Another study the VQR highlights focused on whether a jury found someone guilty, not whether they sentenced him to death. That study showed that black defendants weren't disproportionately likely to get convicted, as long as their juries were diverse:

between 2000 and 2010 all-white juries in Florida were 16 percent more likely to convict black defendants than white defendants, and that the conviction gap was "nearly eliminated" when the jury pool included at least one black member.

It's possible that both are true. A diverse jury might not be any more likely to find black defendants guilty than white ones, but once they're convicted, the jury might still be more likely to sentence black defendants to death.
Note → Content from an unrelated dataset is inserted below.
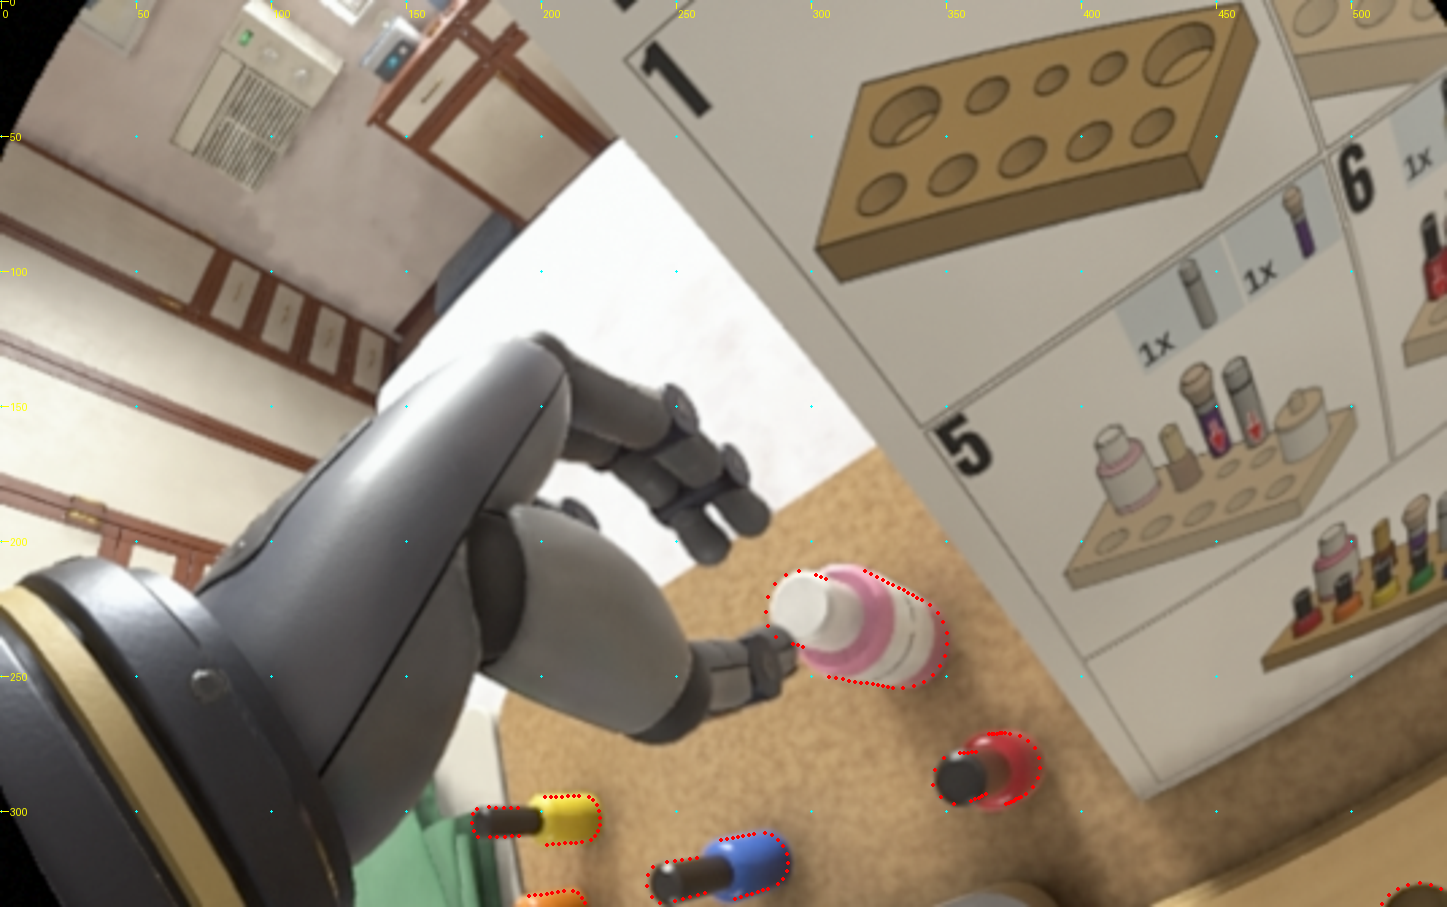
Research conducted by psychologist Jennifer Eberhardt, who won a 2014 Macarthur Fellowship for her work on race and the criminal justice system, shows how the deeply rooted "implicit bias" association of blackness with criminality affects death penalty cases. One study she conducted looked at the facial features of death penalty defendants, and found that "the more stereotypically black a person's physical features are perceived to be, the more that person is perceived as a criminal.… Even in death penalty cases, the perceived blackness of a defendant is related to sentencing: the more black, the more deathworthy."
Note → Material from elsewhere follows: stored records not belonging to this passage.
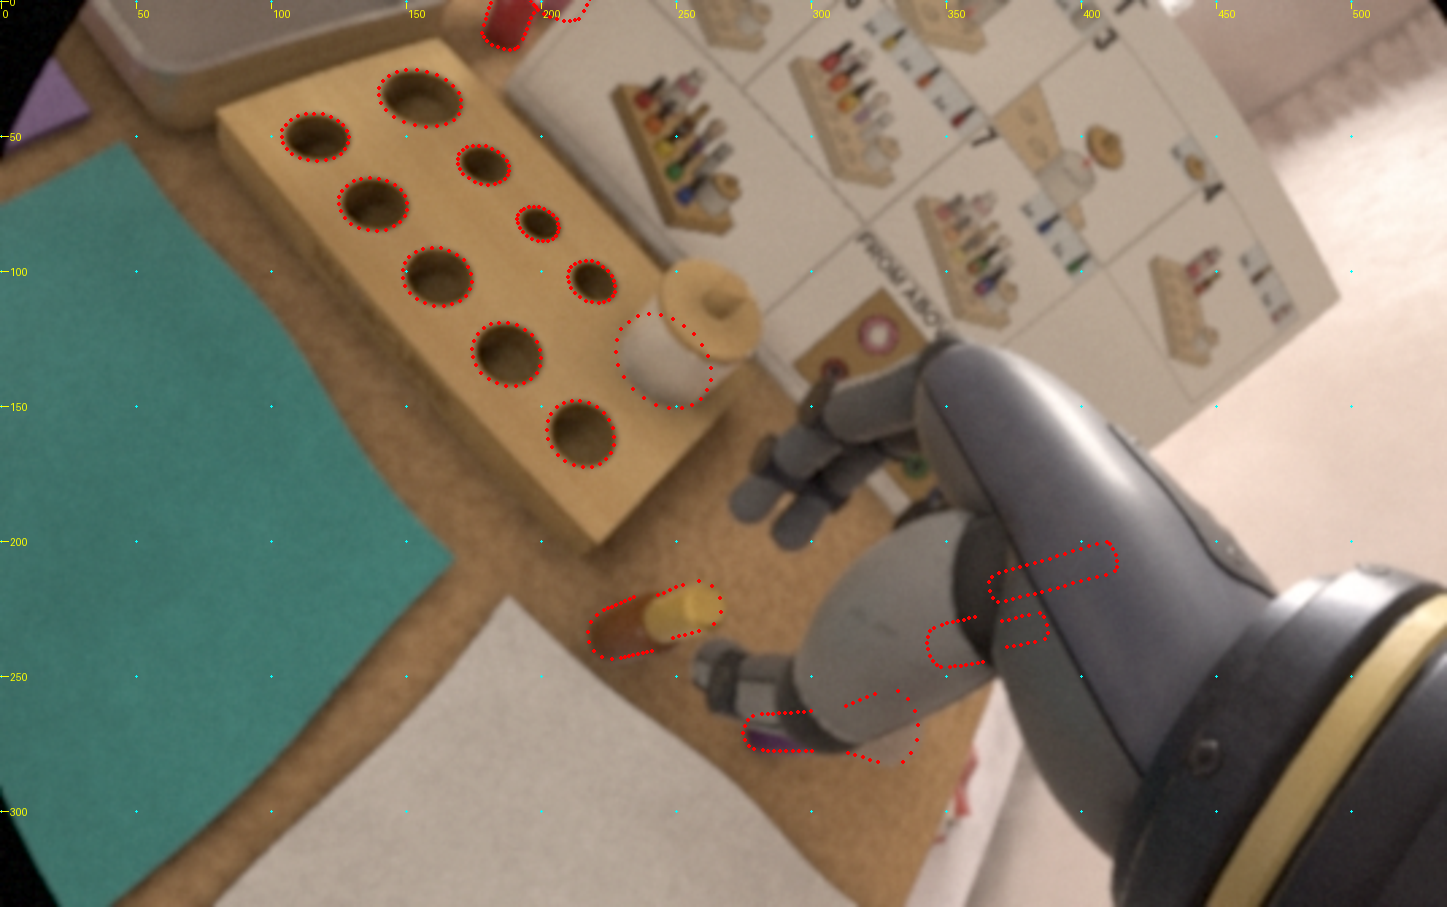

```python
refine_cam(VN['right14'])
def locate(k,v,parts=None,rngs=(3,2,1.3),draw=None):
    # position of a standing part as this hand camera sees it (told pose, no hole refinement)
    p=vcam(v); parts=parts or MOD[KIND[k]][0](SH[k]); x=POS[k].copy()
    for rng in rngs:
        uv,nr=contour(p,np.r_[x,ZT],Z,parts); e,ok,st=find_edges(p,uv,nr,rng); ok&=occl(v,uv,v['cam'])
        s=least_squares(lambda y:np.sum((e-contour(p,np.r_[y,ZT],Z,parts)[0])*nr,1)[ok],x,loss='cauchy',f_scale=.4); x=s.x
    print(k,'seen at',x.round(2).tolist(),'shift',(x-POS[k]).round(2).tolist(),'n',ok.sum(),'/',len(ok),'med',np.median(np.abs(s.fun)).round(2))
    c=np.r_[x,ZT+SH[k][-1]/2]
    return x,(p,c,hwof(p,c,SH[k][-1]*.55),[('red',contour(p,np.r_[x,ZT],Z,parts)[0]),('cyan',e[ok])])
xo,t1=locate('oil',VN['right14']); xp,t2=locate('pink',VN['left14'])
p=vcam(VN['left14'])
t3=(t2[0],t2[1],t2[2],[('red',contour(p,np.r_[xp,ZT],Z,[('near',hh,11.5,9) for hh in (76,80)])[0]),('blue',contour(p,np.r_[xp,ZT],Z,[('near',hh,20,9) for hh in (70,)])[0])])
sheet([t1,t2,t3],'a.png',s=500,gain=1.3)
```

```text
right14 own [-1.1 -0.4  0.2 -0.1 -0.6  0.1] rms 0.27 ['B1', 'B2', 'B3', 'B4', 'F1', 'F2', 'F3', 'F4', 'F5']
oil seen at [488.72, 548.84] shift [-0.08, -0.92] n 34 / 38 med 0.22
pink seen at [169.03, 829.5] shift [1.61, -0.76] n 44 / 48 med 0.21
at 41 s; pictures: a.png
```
So both in theory and in the context of a specific case, there's evidence that white support for the death penalty is partly due to implicit bias against black defendants. In the jury room, it's possible that black jurors could be a check on the implicit bias of white ones. But African Americans are disproportionately excluded from the jury room.

5) Statistics are the only way to show these phenomena are widespread, but it's impossible to use statistics to challenge an individual ruling or case

Judge Greg Weeks

Judge Greg Weeks heard the cases of several inmates who were challenging their death sentences under North Carolina's Racial Justice Act. (Shawn Rocco/Raleigh News & Observer/MCT)
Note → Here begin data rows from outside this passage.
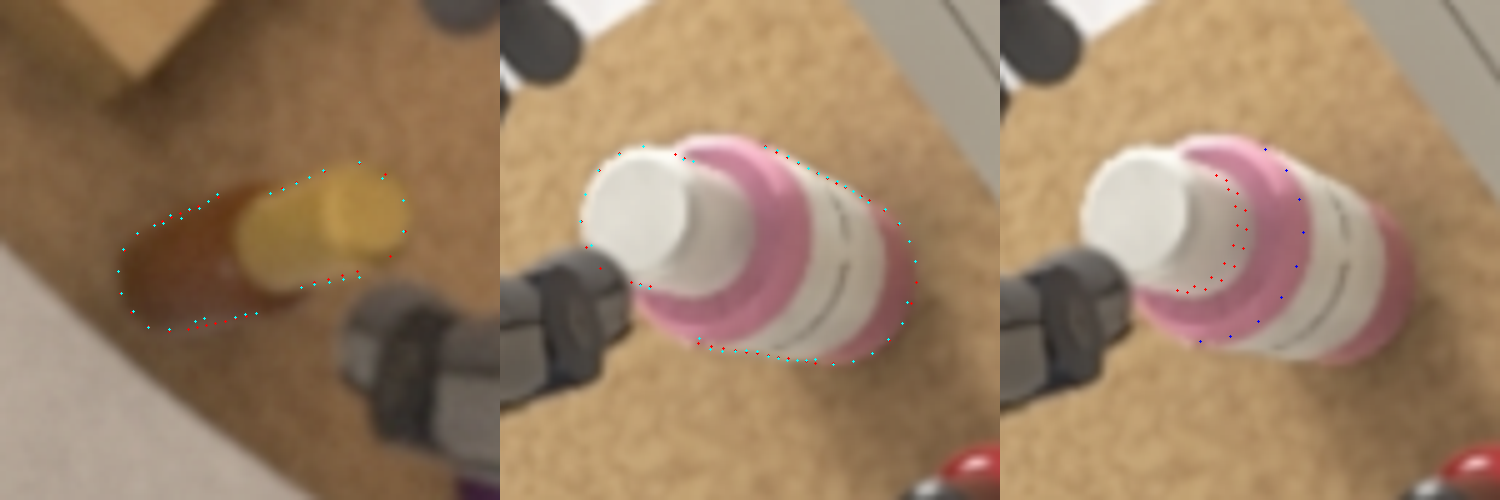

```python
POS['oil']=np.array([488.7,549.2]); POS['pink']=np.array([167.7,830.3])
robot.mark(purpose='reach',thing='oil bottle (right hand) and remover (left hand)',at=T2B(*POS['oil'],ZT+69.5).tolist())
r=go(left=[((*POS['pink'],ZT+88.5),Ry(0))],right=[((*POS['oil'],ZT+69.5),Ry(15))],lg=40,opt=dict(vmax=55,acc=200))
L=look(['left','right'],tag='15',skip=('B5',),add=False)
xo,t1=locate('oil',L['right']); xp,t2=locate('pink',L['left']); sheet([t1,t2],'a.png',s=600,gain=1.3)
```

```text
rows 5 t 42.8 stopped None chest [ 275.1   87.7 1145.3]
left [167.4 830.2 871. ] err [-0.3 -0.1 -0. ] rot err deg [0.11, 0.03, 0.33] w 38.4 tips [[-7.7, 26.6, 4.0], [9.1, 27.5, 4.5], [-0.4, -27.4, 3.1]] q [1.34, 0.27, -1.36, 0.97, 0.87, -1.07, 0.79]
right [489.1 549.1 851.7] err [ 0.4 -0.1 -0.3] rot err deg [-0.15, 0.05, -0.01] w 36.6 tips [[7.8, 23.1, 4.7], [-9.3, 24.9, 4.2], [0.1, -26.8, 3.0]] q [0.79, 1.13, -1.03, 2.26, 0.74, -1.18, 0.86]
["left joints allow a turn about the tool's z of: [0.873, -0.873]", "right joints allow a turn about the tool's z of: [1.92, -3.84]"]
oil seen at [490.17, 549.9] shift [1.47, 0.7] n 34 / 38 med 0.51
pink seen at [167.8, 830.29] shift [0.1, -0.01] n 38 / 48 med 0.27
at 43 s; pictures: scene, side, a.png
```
The problem that North Carolina ran into in implementing its Racial Justice Act is that once the state collected statistics about jury selection, it had to figure out how those statistics related to individual cases. And as one opponent of the law said, the Constitution strictly requires judges to look at each case on the merits. That makes it very hard to set rules for an individual case based on a general phenomenon. From the VQR:

"The problem is, constitutionally, we can't use statistics when picking a jury," said Silver, one of the few black prosecutors in the state. "You're evaluating the jurors on the statistics. So in a very real sense the only way to remedy that is to have proper statistics. But to remedy by proper statistics is per se unconstitutional. Thus there is no way to comply with the statute."

This sort of thing is generally an obstacle that policymakers run into when they're trying to fix problems of systemic bias. Juries in death penalty cases aren't racially skewed because prosecutors are individually, deliberately racist — or if they are, as the training document shows, they've learned how to cover their tracks. The death penalty's race problem is that a bunch of overlapping phenomena, which look neutral in any particular case, add up to a general disparity in who's represented on juries and who's sentenced to death. It's only possible to see that disparity once you zoom out to the level of statistics or aggregate research. But those statistics don't say much about what to do in an individual case — where, again, bias isn't immediately apparent.

North Carolina's law was eventually watered down. Under the rewritten law, any defendant who wanted to get on death row would have to prove racism had been a factor in his particular trial. Then, even the watered-down version got repealed once Republicans took over the state legislature in 2013.

But even if North Carolina's law didn't turn out to be the solution to the death penalty's race problem, it's the reason that we know the problem exists. The data it uncovered can't be repealed.